Os orixás não abandonaram a África, apenas se espalharam pelo mundo - por Douglas Fersan


Tornou-se comum ouvir daqueles que se esforçam para denegrir a imagem dos cultos afro-brasileiros o argumento de que a África passa por penúrias porque seu povo venera os orixás.  Esses religiosos fanáticos, fundamentalistas e intolerantes não medem esforços (e nem mentiras) para dar aos seu fiéis a impressão de que a África vive uma sub-cultura e que suas crenças estão associadas a poderes malignos e que, por consequência disso, o Deus igualmente intolerante que eles apregoam, castiga o continente com a fome, a guerra, a miséria.

Sobre as más intenções dessas pessoas nem é preciso falar, ela é explícita e qualquer pessoa com o mínimo de inteligência consegue perceber.  Cabe aqui falar sobre a falta de conhecimento político e histórico.  Israel cultua o mesmo Deus desses intolerantes e sofre com a Guerra.  A América Latina é um continente cristão em sua maioria e mesmo assim a fome grassa grande parte da sua população.  Não podemos confundir os erros humanos com a ação divina.  A história é resultado da ação (e das escolhas) dos homens, e não fruto da vingança divina.
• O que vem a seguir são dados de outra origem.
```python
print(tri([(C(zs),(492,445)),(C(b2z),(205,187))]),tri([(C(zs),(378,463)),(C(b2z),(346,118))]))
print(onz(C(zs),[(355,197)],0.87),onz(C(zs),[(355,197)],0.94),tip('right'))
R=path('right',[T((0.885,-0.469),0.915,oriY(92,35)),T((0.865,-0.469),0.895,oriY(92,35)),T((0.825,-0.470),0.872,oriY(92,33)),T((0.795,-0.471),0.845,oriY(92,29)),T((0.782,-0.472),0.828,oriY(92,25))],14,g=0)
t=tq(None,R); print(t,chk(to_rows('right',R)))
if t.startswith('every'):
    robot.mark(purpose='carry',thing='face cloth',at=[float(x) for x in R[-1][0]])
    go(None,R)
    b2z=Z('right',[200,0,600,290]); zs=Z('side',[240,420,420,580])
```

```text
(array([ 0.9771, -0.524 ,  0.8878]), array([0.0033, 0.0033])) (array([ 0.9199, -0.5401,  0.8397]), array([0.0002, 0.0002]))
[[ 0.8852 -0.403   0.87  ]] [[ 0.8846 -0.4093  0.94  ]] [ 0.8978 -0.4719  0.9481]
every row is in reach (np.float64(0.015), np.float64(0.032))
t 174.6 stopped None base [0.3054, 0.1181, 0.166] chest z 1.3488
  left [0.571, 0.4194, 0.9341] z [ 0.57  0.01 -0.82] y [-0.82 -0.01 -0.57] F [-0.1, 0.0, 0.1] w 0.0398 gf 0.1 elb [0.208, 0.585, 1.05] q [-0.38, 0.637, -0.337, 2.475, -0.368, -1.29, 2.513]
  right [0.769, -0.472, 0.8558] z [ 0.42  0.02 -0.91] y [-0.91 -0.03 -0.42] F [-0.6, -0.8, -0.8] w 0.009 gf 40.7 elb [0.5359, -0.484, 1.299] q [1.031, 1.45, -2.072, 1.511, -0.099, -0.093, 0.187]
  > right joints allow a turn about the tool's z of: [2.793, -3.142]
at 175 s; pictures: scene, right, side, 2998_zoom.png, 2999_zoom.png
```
Há outros, igualmente intolerantes, que dizem que boa parte dos africanos abandonou a crença nos orixás, e falam isso como se isso fosse sinal de evolução.  Mais uma vez pecam por não conhecer - ou ignorar propositalmente a história.  Esquecem de contar que missionários das mais diversas denominações invadiram o continente e fizeram uma verdadeira lavagem cerebral em seu povo, inserindo a ideia cristã-eurocêntrica de civilização, de salvação da alma e de céu e inferno.  Amedrontados, diversos povos africanos abandonaram suas crenças originais e aderiram a essas religiões.  Vale lembrar que ainda hoje isso acontece e não apenas na África.

Não contam também que os europeus dizimaram povos africanos, levando populações inteiras para servirem seus interesses na América como escravos.  Mas aí cometeram um erro grave na sua tarefa de acabar com as tradições africanas.  Ao invés da crença nos orixás desaparecer, ela se espalhou por outros continentes e vive até hoje.  As religiões de origem afro não estão entre as maiores do mundo, mas estão vivas e com raízes aprofundadas nos povos das regiões onde são praticadas.  As mazelas da África continuam, mas as do resto do mundo também.  Os orixás não abandonaram a África, apenas se espalharam pelo mundo.